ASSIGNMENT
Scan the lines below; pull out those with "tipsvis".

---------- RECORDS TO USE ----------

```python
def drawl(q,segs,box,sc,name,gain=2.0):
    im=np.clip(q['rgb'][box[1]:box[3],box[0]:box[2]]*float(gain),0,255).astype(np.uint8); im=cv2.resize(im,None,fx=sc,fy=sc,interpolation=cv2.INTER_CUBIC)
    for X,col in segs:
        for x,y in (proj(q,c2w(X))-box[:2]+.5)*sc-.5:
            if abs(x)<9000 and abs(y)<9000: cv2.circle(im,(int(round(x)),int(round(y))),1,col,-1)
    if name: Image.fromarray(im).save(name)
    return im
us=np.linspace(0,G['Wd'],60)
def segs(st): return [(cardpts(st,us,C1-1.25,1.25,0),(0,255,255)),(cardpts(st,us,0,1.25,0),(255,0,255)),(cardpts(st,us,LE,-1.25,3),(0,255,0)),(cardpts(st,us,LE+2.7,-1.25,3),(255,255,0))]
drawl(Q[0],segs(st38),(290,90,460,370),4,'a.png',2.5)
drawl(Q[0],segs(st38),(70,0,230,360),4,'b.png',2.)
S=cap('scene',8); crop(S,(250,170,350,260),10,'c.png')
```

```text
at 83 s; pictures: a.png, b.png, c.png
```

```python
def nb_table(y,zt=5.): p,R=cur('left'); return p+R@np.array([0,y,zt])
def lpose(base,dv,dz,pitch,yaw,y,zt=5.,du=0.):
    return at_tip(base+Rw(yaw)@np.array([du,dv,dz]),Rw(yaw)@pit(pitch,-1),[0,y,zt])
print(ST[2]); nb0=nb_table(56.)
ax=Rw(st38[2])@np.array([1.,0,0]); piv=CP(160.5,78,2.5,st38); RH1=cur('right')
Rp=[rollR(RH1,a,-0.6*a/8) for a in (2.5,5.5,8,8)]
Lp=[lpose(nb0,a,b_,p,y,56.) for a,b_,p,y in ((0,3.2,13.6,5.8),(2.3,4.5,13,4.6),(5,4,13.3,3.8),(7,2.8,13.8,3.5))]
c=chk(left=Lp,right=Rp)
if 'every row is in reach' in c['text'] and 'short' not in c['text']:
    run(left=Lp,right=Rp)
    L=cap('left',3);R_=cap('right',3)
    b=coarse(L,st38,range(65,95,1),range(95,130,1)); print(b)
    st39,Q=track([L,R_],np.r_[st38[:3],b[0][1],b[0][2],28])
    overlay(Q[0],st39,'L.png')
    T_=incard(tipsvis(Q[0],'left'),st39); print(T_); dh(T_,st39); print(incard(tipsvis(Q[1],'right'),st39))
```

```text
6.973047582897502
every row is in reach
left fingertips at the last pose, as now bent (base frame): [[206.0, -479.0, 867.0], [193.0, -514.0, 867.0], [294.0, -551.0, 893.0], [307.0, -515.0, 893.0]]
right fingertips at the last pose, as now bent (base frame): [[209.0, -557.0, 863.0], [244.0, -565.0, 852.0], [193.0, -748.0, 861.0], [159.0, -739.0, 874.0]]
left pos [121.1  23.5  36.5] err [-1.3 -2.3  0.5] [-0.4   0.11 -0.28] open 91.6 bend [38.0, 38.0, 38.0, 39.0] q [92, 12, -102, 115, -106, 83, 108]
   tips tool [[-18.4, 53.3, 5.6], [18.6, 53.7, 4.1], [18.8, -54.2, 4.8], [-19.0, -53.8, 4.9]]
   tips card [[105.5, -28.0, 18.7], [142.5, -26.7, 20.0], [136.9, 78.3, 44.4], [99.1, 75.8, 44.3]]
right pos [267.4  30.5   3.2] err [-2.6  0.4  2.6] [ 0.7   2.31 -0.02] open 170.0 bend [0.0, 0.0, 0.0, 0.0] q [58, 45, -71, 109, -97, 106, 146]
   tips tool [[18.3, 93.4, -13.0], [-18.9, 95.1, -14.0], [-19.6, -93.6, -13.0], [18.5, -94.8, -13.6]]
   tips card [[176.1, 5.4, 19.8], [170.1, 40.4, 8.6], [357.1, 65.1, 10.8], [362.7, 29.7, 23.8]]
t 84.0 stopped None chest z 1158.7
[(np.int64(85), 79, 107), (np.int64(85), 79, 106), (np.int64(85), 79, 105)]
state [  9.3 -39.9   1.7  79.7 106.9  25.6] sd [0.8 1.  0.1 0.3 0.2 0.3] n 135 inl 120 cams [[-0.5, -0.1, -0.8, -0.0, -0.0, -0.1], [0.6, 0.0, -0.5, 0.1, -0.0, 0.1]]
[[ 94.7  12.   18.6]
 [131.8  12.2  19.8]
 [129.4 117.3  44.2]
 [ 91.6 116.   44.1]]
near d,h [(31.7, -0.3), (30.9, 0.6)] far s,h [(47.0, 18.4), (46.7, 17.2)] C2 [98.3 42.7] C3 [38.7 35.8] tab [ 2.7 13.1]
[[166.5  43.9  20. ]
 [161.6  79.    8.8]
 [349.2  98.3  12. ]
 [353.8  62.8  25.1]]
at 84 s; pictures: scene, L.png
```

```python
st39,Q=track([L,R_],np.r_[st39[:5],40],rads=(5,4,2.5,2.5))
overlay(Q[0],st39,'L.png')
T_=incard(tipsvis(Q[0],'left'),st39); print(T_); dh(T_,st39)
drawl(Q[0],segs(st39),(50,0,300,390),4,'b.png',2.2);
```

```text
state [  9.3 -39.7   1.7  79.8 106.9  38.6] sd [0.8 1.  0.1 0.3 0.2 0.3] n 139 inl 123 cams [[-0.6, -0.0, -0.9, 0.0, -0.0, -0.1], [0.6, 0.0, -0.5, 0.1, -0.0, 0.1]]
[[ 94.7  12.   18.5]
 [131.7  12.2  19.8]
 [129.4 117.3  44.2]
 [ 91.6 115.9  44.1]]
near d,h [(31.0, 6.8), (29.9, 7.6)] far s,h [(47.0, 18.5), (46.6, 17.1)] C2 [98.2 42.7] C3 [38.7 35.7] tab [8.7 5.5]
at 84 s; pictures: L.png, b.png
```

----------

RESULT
    T_=incard(tipsvis(Q[0],'left'),st39); print(T_); dh(T_,st39); print(incard(tipsvis(Q[1],'right'),st39))
T_=incard(tipsvis(Q[0],'left'),st39); print(T_); dh(T_,st39)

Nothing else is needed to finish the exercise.